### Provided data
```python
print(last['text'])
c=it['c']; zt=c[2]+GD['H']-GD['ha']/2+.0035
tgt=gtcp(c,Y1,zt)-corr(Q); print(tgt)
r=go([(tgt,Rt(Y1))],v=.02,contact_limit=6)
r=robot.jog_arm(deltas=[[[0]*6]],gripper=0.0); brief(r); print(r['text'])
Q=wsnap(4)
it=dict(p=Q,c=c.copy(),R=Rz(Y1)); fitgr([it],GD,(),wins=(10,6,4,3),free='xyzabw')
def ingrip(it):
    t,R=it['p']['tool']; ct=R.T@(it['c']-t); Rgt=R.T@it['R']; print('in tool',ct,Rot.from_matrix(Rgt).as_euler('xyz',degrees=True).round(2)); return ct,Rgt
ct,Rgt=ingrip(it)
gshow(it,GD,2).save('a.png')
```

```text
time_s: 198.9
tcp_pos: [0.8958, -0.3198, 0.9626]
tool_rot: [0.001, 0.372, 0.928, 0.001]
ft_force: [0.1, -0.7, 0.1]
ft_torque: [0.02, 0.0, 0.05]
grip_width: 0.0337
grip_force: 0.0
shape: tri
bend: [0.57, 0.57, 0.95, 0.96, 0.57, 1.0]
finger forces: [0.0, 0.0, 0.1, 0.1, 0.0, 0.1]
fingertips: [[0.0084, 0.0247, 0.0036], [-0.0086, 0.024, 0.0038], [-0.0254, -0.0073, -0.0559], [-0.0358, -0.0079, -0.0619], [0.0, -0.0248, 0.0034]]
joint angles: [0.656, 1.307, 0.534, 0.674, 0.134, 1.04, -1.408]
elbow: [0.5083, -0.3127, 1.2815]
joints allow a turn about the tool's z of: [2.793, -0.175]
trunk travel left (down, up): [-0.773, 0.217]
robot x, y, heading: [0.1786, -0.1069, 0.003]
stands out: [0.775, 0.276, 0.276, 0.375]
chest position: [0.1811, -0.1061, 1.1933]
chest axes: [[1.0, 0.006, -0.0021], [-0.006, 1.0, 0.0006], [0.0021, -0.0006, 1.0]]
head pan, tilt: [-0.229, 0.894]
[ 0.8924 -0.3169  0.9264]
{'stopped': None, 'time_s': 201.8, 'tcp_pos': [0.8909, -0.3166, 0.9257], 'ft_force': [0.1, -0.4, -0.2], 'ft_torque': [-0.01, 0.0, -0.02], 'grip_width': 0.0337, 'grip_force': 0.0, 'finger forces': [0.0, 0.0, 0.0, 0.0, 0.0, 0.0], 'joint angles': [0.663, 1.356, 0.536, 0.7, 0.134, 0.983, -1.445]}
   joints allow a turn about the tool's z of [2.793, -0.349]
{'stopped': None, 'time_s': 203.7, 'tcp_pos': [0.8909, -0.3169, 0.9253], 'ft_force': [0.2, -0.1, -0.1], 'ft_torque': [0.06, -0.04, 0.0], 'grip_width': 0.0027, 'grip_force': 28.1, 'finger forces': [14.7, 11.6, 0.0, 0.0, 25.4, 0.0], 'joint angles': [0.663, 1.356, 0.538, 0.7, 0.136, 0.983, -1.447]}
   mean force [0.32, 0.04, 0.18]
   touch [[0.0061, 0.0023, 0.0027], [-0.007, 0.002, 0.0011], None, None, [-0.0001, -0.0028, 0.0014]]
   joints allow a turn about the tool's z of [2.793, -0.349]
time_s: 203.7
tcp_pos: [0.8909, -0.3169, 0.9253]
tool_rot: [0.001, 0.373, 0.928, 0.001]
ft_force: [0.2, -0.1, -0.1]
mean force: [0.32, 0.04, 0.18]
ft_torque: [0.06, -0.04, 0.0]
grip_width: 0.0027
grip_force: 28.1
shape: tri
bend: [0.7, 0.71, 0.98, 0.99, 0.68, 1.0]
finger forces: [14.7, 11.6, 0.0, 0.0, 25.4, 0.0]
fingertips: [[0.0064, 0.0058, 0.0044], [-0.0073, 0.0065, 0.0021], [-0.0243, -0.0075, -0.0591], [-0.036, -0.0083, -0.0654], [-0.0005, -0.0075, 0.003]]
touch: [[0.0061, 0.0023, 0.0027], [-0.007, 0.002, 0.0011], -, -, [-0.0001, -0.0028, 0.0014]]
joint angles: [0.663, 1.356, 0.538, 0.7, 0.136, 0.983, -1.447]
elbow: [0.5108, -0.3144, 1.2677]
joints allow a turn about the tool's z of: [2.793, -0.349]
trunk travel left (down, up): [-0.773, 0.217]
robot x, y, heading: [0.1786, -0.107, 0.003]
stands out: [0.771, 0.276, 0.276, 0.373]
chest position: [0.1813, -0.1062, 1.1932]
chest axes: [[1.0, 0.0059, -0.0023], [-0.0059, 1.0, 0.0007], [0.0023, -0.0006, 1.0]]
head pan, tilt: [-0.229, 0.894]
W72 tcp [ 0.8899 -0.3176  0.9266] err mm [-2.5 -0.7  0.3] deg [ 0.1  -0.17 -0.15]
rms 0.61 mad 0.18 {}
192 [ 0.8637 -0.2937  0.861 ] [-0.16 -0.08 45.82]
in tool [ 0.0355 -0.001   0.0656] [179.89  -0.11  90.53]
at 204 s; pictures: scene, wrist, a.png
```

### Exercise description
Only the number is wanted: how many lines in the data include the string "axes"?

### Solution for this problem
2